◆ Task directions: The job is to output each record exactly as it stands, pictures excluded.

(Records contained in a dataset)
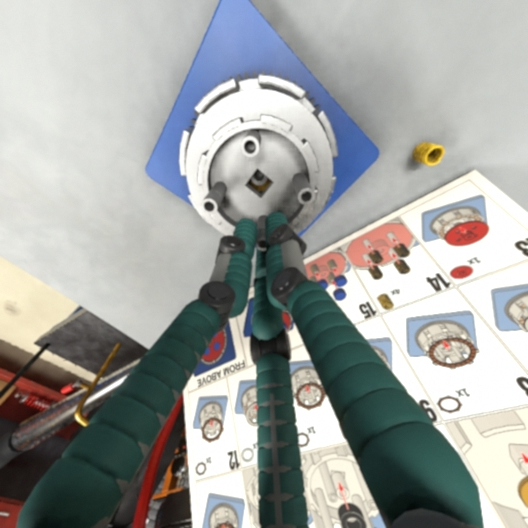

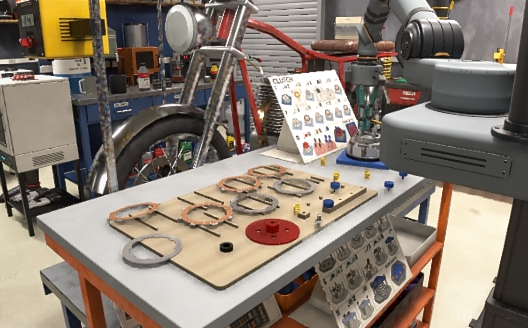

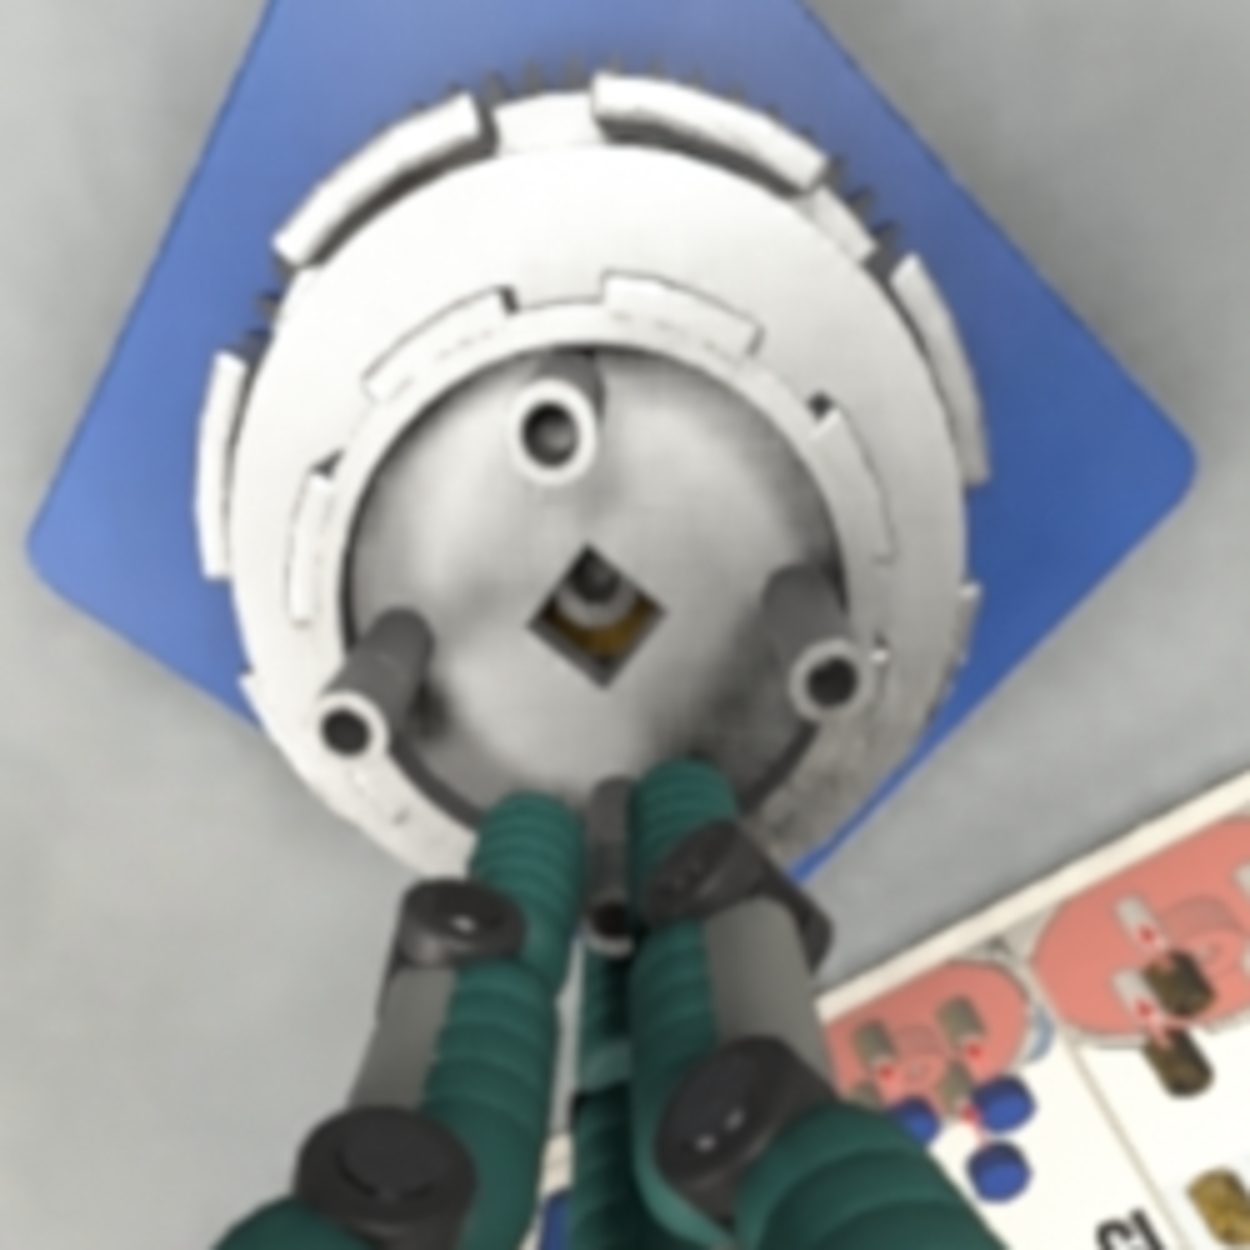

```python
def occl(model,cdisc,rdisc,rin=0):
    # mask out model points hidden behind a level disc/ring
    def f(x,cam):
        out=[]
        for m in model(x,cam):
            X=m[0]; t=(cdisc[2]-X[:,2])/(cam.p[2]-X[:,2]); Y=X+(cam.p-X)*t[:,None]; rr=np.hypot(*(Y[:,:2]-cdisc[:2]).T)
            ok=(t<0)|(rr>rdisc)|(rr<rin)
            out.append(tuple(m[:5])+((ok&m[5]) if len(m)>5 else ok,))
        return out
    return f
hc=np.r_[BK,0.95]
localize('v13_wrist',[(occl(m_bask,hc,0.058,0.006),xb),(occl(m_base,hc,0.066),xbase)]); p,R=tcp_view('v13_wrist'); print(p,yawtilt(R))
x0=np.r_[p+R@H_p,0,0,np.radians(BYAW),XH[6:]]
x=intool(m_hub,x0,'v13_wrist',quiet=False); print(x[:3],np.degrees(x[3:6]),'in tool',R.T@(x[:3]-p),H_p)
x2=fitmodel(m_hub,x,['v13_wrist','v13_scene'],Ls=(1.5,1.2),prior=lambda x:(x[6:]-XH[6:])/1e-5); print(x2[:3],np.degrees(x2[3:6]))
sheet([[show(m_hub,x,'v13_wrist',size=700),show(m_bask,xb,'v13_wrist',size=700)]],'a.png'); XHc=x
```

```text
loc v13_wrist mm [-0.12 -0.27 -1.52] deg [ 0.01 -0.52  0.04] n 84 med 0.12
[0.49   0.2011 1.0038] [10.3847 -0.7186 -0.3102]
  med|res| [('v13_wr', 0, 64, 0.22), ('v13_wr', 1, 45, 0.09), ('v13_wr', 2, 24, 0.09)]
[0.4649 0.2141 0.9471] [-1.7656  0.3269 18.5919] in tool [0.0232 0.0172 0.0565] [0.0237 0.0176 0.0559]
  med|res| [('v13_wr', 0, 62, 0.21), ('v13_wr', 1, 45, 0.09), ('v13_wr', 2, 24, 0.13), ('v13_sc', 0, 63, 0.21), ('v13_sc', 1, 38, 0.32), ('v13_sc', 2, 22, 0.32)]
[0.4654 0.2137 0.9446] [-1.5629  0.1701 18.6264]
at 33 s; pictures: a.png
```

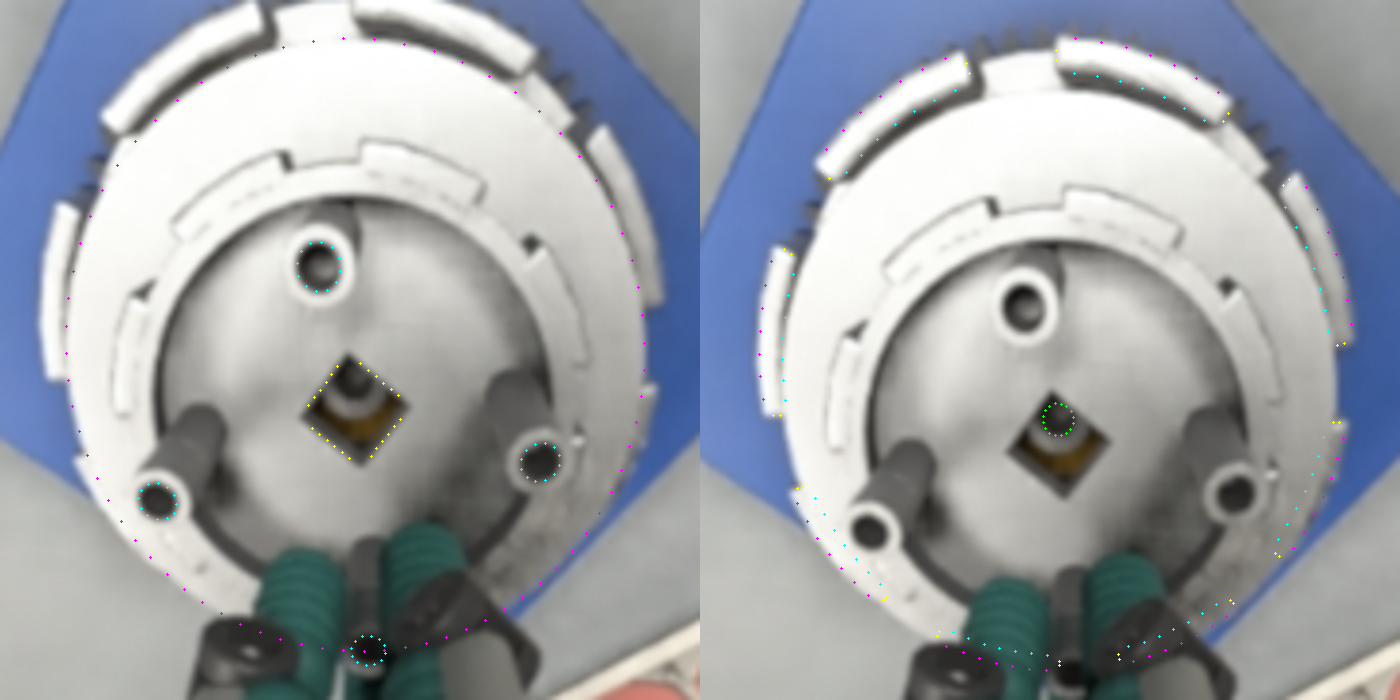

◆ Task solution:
```python
def occl(model,cdisc,rdisc,rin=0):
    # mask out model points hidden behind a level disc/ring
    def f(x,cam):
        out=[]
        for m in model(x,cam):
            X=m[0]; t=(cdisc[2]-X[:,2])/(cam.p[2]-X[:,2]); Y=X+(cam.p-X)*t[:,None]; rr=np.hypot(*(Y[:,:2]-cdisc[:2]).T)
            ok=(t<0)|(rr>rdisc)|(rr<rin)
            out.append(tuple(m[:5])+((ok&m[5]) if len(m)>5 else ok,))
        return out
    return f
hc=np.r_[BK,0.95]
localize('v13_wrist',[(occl(m_bask,hc,0.058,0.006),xb),(occl(m_base,hc,0.066),xbase)]); p,R=tcp_view('v13_wrist'); print(p,yawtilt(R))
x0=np.r_[p+R@H_p,0,0,np.radians(BYAW),XH[6:]]
x=intool(m_hub,x0,'v13_wrist',quiet=False); print(x[:3],np.degrees(x[3:6]),'in tool',R.T@(x[:3]-p),H_p)
x2=fitmodel(m_hub,x,['v13_wrist','v13_scene'],Ls=(1.5,1.2),prior=lambda x:(x[6:]-XH[6:])/1e-5); print(x2[:3],np.degrees(x2[3:6]))
sheet([[show(m_hub,x,'v13_wrist',size=700),show(m_bask,xb,'v13_wrist',size=700)]],'a.png'); XHc=x
```

```text
loc v13_wrist mm [-0.12 -0.27 -1.52] deg [ 0.01 -0.52  0.04] n 84 med 0.12
[0.49   0.2011 1.0038] [10.3847 -0.7186 -0.3102]
  med|res| [('v13_wr', 0, 64, 0.22), ('v13_wr', 1, 45, 0.09), ('v13_wr', 2, 24, 0.09)]
[0.4649 0.2141 0.9471] [-1.7656  0.3269 18.5919] in tool [0.0232 0.0172 0.0565] [0.0237 0.0176 0.0559]
  med|res| [('v13_wr', 0, 62, 0.21), ('v13_wr', 1, 45, 0.09), ('v13_wr', 2, 24, 0.13), ('v13_sc', 0, 63, 0.21), ('v13_sc', 1, 38, 0.32), ('v13_sc', 2, 22, 0.32)]
[0.4654 0.2137 0.9446] [-1.5629  0.1701 18.6264]
at 33 s; pictures: a.png
```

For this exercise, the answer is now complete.